Her narcissistic tendencies do not end in childhood but continue on through adulthood where she continues to interfere and damage their self esteem and any relationships they might form. Children of narcissistic parents frequently experience difficulty forming healthy relationships and are at increased risk for depression and anxiety.
21 signs of a narcissistic mother (be concerned if she has many of them)
- She has to be the center of attention all the time. This is a defining feature of narcissism. She will steal the spotlight or spoil any occasion if someone else is the center of attention.
- She demeans, criticizes and makes derogatory remarks to you. She always lets you know that she thinks less of you than your siblings or other people.
- She violates your boundaries. You feel like an extension of her. There is no privacy in your bathroom or bedroom; she regularly goes through your things to find information she then uses against you.
- She ‘favoritizes’. Narcissistic mothers often have one child who is “the golden child” and another who is the scapegoat.
- She undermines She will pick a fight with you or be especially critical and unpleasant just before you have to make a major effort.
- Everything she does is ‘deniable’. Cruelties are couched in loving terms; aggressive acts are paraded as thoughtfulness.
- She makes YOU look crazy. When you confront her with something she’s done, she’ll tell you that you have “a very vivid imagination” (common phrase that abusers use to invalidate your experience of their abuse) or that she has “no idea what you are talking about”.
- She’s jealous. If you get something nice, she’ll take it from you, spoil it for you or get something the same or better for herself.
- She’s a continuous liar. To you, she lies blatantly. To outsiders, she lies thoughtfully and in ways that can always be covered up.
- She manipulates your emotions in order to “feed on your pain”. This behavior is so common among narcissistic mothers that they are often referred to as “emotional vampires”.
- She is selfish and willful. She makes sure SHE has the best of everything and always has to have her way.
- She is self-absorbed. Her feelings, needs and wants are Very Important and yours are irrelevant or insignificant.
- She is almost absurdly defensive and extremely sensitive to criticism.
- She terrorized you. Narcissists teach you to beware of their wrath. If you give her everything she wants, you might be spared; but if you don’t-the punishments WILL come.
- She’s childish and petty; “getting even” with you is important to her.
- She is aggressive and shameless. She doesn’t ask, she demands. She won’t take no for an answer-she will push, arm-twist, or otherwise manipulate or abuse you until you give in.

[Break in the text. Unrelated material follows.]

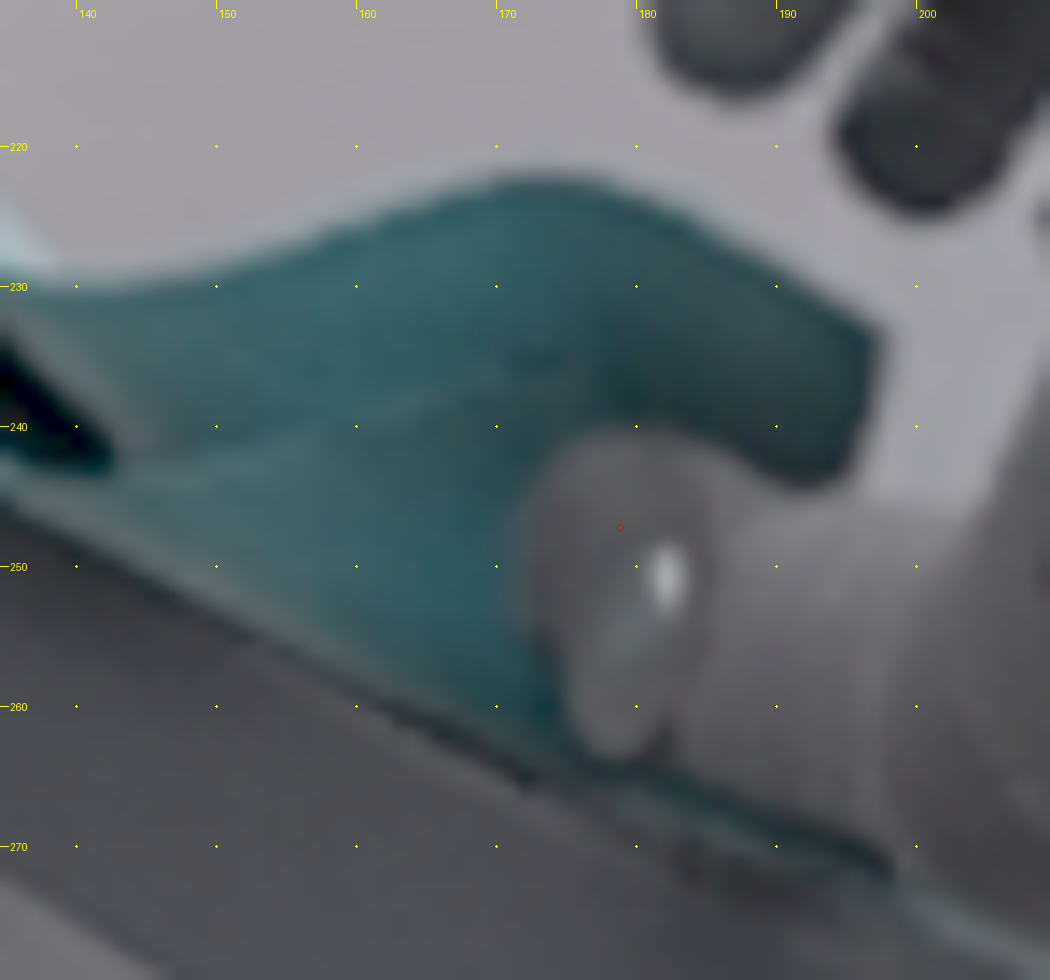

- She “parentifies”. She sheds her parental responsibilities to the child as soon as she is able.
- She is exploitive. She will go to any length to get things from others for nothing (work, money, objects)- including taking money out of her children’s account or even stealing their identities.
- She projects. She will put her own poor behavior or character onto you so she can punish you. For example, you refuse an especially outlandish request of hers, she becomes enraged and furious at your refusal, then screams at you, “we’ll talk about it after you’ve calmed down and aren’t hysterical”.
- She is never wrong about anything. She will never, ever genuinely apologize for anything she has done or said.
- She is not aware that other people have feelings. She will occasionally slip up in public, and because of her lack of sympathy, will say something so callous it causes disbelief in people. The absence of empathy is another defining trait of narcissism and underlies most of the other signs that are on this list.